The differentiator in a value proposition can at times seem weak or arbitrary. In blind taste tests, many consumers could not differentiate between Coke and Pepsi. But both brands found ways of making themselves distinctive. Coke built its brand around refreshment and the world of Coca-Cola that often manifested in many of the world’s beloved pastimes (Baseball, theme parks, movies, etc.). Pepsi leaned on trends and popular culture, focusing its brand on the now, which resulted in historic partnerships and collaborations with Michael Jackson, Britney Spears, and MTV. While the product itself was hard to differentiate, the way in which the product was branded and served to the consumer was distinctive.

Stanley pulled off the same trick—building distinctiveness into a product that, mechanically, anyone could copy. Stanley’s edge was partly manufactured scarcity. A former president put it bluntly: the frenzy wasn’t an accident, they used scarcity “to create the fun and frenzy and the demand.” Limited drops, store collaborations, fights breaking out over special editions. An Olivia Rodrigo collab Quencher sold out in minutes and now resells for around $10,000. For a cup. The resale market is the receipt that proves the brand is desirable.

Putting It All Together

A value proposition isn’t a slogan or a tagline—those come later, when you communicate the value. It’s an internal statement that captures, in one place, the value you’ve chosen to deliver. McKinsey’s original definition (they coined the term) called it exactly that: a clear, simple statement of the benefits—tangible and intangible—that the company will deliver, and the price the customer pays for them.

Assembled from the four components, Stanley’s looks something like this:

For active young consumers who won’t trade style for hydration, the Stanley Quencher delivers all-day cold, everyday convenience, and a cup that signals taste and belonging—benefits ordinary bottles can’t match, at a premium price.

Notice what this is and isn’t. It names the target, the benefits (functional, emotional, self-expressive), and the differentiator, with price as the trade-off. It’s written for you—the builder—as the ruler you hold every future decision against.
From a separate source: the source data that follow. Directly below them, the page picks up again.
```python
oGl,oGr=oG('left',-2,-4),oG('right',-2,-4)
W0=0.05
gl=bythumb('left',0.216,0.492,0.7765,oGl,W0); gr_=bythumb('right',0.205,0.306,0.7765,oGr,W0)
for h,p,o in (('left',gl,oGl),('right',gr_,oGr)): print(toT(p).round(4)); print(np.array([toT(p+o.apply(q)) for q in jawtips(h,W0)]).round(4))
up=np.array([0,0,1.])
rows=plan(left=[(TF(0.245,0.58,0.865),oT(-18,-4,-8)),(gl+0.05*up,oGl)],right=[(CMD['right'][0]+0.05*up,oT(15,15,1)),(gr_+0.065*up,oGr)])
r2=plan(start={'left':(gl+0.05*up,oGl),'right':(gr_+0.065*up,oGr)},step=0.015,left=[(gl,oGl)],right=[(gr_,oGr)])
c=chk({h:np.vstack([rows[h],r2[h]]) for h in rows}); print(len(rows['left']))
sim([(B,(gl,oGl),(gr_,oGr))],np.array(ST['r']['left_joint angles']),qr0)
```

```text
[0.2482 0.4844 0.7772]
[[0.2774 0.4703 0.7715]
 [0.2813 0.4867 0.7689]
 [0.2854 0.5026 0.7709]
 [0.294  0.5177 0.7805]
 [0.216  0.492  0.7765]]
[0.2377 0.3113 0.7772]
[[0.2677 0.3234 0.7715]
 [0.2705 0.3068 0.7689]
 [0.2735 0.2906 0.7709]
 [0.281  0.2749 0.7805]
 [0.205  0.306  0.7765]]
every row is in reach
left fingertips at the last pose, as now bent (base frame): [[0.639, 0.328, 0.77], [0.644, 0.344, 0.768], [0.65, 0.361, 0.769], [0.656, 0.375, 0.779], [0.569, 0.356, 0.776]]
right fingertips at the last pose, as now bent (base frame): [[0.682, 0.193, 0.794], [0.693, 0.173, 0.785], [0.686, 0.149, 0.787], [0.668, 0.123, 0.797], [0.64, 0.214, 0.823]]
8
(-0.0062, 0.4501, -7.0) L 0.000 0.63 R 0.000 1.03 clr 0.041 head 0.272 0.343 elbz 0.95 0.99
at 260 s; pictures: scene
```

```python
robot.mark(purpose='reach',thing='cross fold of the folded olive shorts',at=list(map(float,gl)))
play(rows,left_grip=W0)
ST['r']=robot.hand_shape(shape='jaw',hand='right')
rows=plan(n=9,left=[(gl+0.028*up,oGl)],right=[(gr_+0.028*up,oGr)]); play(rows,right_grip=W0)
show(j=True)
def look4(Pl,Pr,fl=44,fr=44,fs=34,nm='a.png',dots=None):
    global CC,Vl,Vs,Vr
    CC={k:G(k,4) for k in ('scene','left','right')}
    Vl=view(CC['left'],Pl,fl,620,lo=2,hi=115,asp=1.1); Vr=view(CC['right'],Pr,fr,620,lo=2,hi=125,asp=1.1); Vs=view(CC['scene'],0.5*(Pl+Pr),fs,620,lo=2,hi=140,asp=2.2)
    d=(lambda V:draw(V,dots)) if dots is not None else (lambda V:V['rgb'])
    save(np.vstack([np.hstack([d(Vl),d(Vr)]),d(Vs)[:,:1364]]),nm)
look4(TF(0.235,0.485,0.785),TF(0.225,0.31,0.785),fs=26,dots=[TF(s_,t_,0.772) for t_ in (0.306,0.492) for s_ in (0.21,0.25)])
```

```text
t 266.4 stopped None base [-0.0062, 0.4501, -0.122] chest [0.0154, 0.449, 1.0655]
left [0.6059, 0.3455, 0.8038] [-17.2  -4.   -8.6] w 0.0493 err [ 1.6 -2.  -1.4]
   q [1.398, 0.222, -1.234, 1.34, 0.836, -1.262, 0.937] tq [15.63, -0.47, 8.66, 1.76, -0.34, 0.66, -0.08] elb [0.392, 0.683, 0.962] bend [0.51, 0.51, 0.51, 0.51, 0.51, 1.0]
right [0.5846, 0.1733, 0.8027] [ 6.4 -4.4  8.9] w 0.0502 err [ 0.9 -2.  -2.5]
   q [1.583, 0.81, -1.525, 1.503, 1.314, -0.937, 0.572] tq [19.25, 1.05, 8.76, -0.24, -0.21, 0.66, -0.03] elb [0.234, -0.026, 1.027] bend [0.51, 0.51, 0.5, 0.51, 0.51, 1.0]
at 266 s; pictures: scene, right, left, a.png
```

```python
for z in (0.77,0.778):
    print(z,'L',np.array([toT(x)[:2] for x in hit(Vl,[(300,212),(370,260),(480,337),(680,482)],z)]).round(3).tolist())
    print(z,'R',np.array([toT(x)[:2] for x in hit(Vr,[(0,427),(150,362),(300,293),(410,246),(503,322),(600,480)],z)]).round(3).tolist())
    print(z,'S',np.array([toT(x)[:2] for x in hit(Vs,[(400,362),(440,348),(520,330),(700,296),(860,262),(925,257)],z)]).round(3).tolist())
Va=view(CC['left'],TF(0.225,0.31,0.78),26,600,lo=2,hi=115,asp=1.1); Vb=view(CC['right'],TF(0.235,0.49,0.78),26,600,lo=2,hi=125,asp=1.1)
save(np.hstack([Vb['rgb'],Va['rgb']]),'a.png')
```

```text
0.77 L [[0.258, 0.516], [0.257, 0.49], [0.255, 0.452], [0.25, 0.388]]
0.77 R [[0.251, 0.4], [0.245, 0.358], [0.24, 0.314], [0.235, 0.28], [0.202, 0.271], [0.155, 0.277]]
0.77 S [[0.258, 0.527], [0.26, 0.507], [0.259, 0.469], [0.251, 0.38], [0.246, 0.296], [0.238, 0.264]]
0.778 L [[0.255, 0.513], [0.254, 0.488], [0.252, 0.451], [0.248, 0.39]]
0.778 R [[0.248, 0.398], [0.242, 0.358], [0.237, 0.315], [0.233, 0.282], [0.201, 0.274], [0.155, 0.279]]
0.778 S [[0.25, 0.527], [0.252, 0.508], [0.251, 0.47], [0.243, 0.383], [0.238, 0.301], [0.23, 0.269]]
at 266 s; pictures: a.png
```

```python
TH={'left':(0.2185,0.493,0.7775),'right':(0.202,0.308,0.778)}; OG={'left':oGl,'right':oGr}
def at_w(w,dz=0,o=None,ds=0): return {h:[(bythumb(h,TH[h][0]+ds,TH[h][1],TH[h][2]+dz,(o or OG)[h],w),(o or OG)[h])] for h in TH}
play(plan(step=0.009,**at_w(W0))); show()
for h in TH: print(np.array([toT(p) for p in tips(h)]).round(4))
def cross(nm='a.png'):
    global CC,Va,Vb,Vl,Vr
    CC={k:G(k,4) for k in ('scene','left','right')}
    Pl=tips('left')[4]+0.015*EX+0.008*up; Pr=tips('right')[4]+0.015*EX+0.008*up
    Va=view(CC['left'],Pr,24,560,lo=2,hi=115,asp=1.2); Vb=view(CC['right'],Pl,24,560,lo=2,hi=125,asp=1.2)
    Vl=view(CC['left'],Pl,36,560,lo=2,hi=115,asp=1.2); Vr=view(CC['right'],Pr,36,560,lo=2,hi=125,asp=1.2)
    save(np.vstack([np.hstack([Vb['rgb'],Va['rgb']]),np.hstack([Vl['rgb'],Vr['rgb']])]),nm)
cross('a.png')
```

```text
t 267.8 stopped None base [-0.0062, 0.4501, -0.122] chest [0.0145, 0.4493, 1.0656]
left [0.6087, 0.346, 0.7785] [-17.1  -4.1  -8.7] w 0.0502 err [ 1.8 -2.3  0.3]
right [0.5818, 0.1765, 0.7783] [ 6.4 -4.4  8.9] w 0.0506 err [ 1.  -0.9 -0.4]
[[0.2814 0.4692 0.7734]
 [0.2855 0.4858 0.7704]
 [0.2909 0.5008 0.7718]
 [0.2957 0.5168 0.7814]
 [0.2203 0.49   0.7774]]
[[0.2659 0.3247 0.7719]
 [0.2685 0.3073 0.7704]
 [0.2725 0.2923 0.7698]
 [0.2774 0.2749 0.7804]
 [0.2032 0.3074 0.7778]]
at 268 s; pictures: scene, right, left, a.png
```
It is not yet the line you’d put on a billboard. Turning this internal clarity into something that lives in the customer’s mind is a separate job called positioning—the subject of another note.

Further Reading

Christensen, C. M., Hall, T., Dillon, K., & Duncan, D. S. (2016). “Know Your Customers’ ‘Jobs to Be Done.’” Harvard Business Review. The most accessible statement of the Jobs to be Done framework from Christensen himself—the milkshake story and all. Start here if JTBD is new to you.

Christensen, C. M., & Raynor, M. E. (2003). The Innovator’s Solution. Harvard Business School Press. Where the “job a customer hires a product to do” language is developed at book length, alongside the broader theory of how products win and lose.

Lanning, M. J., & Michaels, E. G. (1988). “A Business Is a Value Delivery System.” McKinsey Staff Paper No. 41. The paper that coined “value proposition” and laid out the choose–deliver–communicate logic this note is built on. The original staff paper isn’t publicly published, but McKinsey’s Delivering Value to Customers retrospective summarizes its central argument.

Anderson, J. C., Narus, J. A., & van Rossum, W. (2006). “Customer Value Propositions in Business Markets.” Harvard Business Review. A blunt, practical look at what separates a real value proposition from a list of nice-sounding claims—especially the discipline of proving, not just asserting, your points of difference.

Levitt, T. (1960). “Marketing Myopia.” Harvard Business Review. The classic argument that companies fail when they define themselves by what they make rather than the job the customer is trying to get done. The intellectual ancestor of everything in this note.